The bad news? That still means that 66 percent of U.S. companies were hit by fraud in the last year, with losses averaging about 1.2 percent of revenue. What’s worse, U.S. companies are less likely than their international counterparts to have anti-fraud strategies in place.
Yet the key to preventing and detecting internal fraud lies in implementing strong controls, and these need not be expensive or burdensome. Here’s where to start:
- Begin at the end. “It’s a reverse engineering process,” says Daniel Draz, a certified fraud examiner (CFE) and principal of Fraud Solutions based in Illinois. “Use your overall risk assessment to figure out what you have that’s potentially at risk—usually it’s information or money—then work backward to build the appropriate control. Who handles the item? Why do they handle it? How can you protect it?”
- Understand the basics. Though specific controls may vary, there are a few key principles that form the basis of most schemes:
- authorization, in which a manager signs off on a transaction before an employee enacts it,
- separation of functions, in which authorization, recording, and custody are handled by different people, and
- redundancy, which might include independent account reconciliation, forced vacations, and periodic auditing.

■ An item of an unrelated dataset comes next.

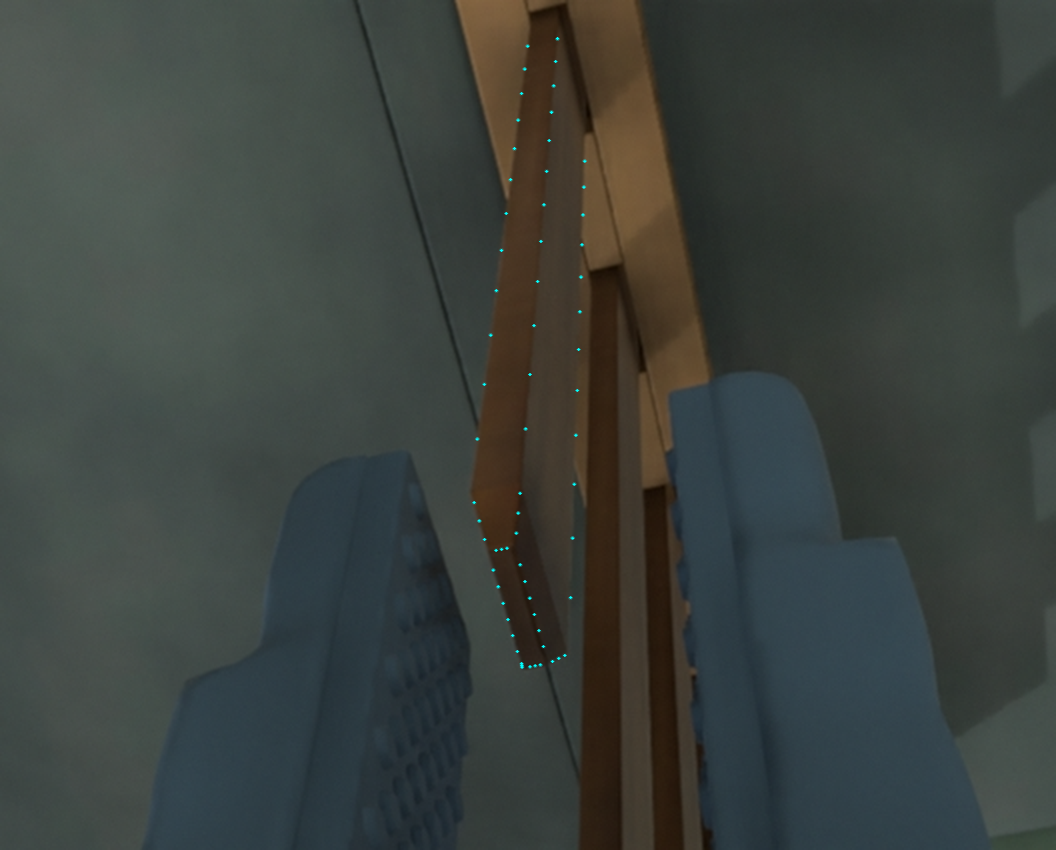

A program may also include controls for:
- prevention, such as establishing hiring criteria for sensitive positions, access controls, authorization requirements, budgeting, and forecasting, and
- detection, including reconciliations, periodic performance reports with variance, and internal audits.
A program may also have a formal process for correction of oversights, which we’ll discuss further down.

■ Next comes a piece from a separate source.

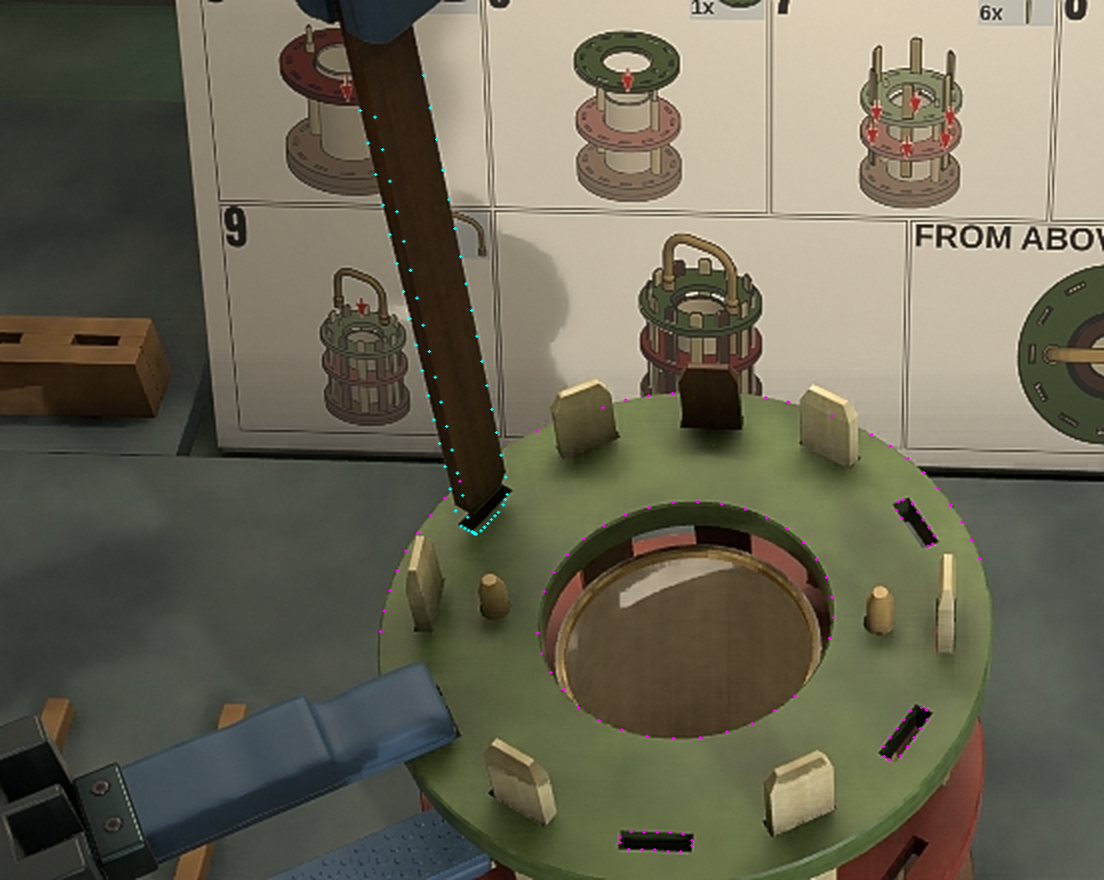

- Trust but verify. On average, embezzlers have been with their companies for seven years, Draz points out, so it would be foolhardy to place blind trust in any employee—even those with significant tenure. At the same time, treating employees like potential criminals is bound to harm morale and reduce incentive to embrace proper controls.
“You need to stress to employees that as custodians of your customers’ information and your investors’ money, you have a responsibility to ensure that these assets are secure,” he says. By communicating the importance of trustworthiness as a corporate value, you earn employee buy-in, which can increase adherence to security processes.

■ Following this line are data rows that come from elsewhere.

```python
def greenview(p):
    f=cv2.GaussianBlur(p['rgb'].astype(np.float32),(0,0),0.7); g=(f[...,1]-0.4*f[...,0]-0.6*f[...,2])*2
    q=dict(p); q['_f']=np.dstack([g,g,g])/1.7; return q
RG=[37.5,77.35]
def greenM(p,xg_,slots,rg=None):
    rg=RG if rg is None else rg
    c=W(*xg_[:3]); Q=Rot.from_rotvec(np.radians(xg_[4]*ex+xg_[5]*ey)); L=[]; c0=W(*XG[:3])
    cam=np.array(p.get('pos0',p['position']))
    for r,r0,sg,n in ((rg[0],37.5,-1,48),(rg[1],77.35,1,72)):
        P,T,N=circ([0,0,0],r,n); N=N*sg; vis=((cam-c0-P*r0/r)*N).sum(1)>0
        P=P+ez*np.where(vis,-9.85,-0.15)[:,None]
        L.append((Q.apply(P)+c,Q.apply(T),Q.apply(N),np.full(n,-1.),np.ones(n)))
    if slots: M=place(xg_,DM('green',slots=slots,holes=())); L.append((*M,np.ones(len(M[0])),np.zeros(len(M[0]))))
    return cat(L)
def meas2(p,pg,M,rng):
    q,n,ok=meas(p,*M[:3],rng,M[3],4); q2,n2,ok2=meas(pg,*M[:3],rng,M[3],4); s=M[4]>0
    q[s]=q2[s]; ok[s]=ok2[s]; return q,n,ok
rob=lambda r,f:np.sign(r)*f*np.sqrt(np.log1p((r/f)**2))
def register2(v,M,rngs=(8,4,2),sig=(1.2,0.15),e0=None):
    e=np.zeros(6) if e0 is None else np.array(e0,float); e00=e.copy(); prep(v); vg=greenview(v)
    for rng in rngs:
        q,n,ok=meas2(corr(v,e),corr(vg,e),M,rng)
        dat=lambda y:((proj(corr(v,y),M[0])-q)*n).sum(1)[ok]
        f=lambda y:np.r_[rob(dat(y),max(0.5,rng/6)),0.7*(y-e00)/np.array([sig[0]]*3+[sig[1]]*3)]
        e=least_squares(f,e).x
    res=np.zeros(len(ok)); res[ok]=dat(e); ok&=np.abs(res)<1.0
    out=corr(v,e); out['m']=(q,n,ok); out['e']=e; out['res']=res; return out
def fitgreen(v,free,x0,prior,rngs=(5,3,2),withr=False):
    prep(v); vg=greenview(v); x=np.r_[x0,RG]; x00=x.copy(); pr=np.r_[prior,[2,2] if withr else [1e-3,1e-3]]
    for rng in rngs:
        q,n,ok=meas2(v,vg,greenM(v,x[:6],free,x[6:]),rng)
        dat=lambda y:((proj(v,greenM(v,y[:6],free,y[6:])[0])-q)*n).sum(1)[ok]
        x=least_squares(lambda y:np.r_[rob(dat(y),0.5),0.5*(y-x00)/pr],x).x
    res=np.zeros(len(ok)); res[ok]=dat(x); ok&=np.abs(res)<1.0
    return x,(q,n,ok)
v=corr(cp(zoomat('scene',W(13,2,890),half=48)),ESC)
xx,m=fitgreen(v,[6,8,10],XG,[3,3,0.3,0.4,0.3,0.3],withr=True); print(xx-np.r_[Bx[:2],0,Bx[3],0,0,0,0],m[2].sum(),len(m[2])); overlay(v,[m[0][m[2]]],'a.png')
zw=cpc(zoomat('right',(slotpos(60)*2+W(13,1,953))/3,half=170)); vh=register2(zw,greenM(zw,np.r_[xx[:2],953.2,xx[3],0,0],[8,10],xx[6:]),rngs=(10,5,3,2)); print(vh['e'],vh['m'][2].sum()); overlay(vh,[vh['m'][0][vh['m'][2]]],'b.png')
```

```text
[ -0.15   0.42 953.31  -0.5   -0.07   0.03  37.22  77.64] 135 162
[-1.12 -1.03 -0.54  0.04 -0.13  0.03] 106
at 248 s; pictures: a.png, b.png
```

- Testing, testing…and more testing. Having controls in place is one thing, but making sure they work is quite another. Testing a control process can be as simple as creating a dummy transaction, (for example, a T&E expense report or bank transfer) that falls outside the parameters you’ve set, and see if it goes through. If it does, where did the failure occur? Was the control simply ignored or actively overridden? Did the technology you have in place fail to raise a red flag? Did it notify the wrong person?
- Learn from your mistakes. Similarly, if internal fraud or error is detected, use the breach as an occasion to uncover and repair weaknesses in your processes. “Unless it involves malfeasance, this doesn’t mean hanging someone out to dry,” Draz says, emphasizing that taking a collaborative rather than punitive approach can yield better results. An example might be a control that was overridden in order to resolve a customer-service issue. Is there a way to avoid such a conflict in the first place?
Remember, above all, to keep it simple. Internal controls don’t have to be complex to function well. Instead, take common-sense steps to prevent and detect internal fraud and error to give yourself and other stakeholders peace of mind.